I was grateful that Uncle Ota and Ranjana agreed to find Klara the best help they could. Ranjana and I wanted to care for Klara at home but the local doctor who saw us the afternoon of her episode would not hear of it. ‘Should she wander outside in her present state of mind, she might be reported to the police,’ he said. ‘Then she will be certified to a mental asylum and you will have trouble getting her back.’

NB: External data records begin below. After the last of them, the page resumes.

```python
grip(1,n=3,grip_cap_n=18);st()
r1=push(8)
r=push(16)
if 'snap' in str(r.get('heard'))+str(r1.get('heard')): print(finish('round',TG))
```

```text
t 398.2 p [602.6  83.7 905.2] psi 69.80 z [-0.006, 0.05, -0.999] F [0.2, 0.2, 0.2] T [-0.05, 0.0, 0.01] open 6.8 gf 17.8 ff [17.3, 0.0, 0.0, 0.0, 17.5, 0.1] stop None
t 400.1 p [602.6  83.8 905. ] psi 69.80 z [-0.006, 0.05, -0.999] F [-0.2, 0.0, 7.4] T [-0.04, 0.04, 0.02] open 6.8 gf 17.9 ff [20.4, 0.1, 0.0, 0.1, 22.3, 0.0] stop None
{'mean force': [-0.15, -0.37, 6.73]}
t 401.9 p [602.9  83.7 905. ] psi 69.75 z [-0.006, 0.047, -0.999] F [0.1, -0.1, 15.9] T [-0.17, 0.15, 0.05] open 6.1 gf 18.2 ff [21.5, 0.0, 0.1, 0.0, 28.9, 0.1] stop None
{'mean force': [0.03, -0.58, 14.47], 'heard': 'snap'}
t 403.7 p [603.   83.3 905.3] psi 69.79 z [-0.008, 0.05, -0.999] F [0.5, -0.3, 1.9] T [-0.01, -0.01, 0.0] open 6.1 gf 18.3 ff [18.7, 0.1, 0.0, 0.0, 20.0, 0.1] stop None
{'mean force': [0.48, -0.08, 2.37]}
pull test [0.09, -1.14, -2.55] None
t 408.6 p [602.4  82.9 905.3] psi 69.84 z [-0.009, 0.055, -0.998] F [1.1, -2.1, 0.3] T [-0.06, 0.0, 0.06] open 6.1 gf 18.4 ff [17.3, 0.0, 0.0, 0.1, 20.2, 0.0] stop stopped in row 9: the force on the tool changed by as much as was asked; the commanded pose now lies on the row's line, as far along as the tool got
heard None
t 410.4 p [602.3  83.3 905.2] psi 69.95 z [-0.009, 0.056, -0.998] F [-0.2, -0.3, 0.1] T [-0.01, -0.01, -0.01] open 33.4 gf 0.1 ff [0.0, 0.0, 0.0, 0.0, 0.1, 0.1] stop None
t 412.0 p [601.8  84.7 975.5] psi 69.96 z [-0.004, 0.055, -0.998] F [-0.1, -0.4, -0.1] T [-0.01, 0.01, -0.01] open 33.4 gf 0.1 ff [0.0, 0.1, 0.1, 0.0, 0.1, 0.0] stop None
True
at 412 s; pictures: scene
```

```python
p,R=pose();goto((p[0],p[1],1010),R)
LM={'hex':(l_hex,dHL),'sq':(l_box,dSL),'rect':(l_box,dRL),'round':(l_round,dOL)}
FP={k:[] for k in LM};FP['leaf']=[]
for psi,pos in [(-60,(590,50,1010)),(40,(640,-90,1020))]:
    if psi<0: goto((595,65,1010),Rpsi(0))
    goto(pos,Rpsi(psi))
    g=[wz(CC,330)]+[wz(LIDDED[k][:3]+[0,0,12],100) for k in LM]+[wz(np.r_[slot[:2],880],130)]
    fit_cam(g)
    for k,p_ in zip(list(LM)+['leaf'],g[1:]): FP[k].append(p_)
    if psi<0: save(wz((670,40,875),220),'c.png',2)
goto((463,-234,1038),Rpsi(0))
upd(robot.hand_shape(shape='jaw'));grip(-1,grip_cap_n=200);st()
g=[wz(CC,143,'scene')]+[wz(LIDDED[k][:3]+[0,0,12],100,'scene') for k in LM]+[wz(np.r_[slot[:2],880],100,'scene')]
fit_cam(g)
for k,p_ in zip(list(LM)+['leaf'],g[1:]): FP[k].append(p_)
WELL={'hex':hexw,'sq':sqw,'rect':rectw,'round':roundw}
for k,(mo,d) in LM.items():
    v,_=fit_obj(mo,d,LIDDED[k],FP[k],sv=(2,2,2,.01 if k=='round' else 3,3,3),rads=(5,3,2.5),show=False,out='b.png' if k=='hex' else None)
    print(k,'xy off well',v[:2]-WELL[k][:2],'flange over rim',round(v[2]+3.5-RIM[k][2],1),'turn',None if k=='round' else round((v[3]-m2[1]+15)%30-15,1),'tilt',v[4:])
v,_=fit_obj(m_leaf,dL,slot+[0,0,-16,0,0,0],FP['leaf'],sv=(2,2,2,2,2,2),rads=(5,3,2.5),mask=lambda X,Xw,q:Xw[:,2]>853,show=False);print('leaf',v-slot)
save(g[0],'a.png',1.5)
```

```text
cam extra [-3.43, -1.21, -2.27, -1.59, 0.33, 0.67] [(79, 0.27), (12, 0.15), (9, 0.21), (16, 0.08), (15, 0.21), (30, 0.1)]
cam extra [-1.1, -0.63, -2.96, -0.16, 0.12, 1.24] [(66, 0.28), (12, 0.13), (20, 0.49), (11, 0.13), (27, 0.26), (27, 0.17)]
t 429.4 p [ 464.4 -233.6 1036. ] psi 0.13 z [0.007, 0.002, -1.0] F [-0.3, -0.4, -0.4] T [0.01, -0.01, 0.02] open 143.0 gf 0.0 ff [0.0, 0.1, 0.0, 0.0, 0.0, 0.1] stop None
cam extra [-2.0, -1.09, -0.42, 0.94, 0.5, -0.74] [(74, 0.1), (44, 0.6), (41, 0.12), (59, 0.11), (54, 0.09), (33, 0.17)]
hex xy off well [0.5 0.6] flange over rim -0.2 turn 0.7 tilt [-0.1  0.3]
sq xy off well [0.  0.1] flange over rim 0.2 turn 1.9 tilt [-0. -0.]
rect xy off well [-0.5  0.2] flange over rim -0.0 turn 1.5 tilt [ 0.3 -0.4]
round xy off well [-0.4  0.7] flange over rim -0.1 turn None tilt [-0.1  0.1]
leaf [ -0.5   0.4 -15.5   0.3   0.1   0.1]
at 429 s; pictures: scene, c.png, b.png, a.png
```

Doctor Norwood called us into his office and invited us to sit in the Chesterfield chairs. The oak-panelled walls and lace curtains gave the room a sense of coolness but my heart was racing and I broke into a sweat. Through a crack in the door to the examination room, I caught a glimpse of Klara lying down on a bench with a nurse leaning over her.

Doctor Norwood was in his early fifties with skin the colour of old ivory. His manner of speech was decisive. ‘A sudden episode of psychosis,’ he said. ‘A delayed reaction to a shock.’ He went on to tell us that if we did not get hospital treatment for Klara, her health would become worse. ‘I will write you a referral to Broughton Hall. It is much better that Miss Rose goes to a voluntary clinic rather than a mental institution. I do not think the company of incurables does anything for one’s equilibrium.’

The following day we took Klara to Broughton Hall in Rozelle. The weather was overcast and the grey sky matched the gloominess of my thoughts. Doctor Norwood had sedated her for the journey, which we took by taxi, not willing to risk any outbursts on the tram. She slept most of the time, her head resting on my shoulder. Each time Uncle Ota looked at her, his eyes clouded over as if he were remembering something painful.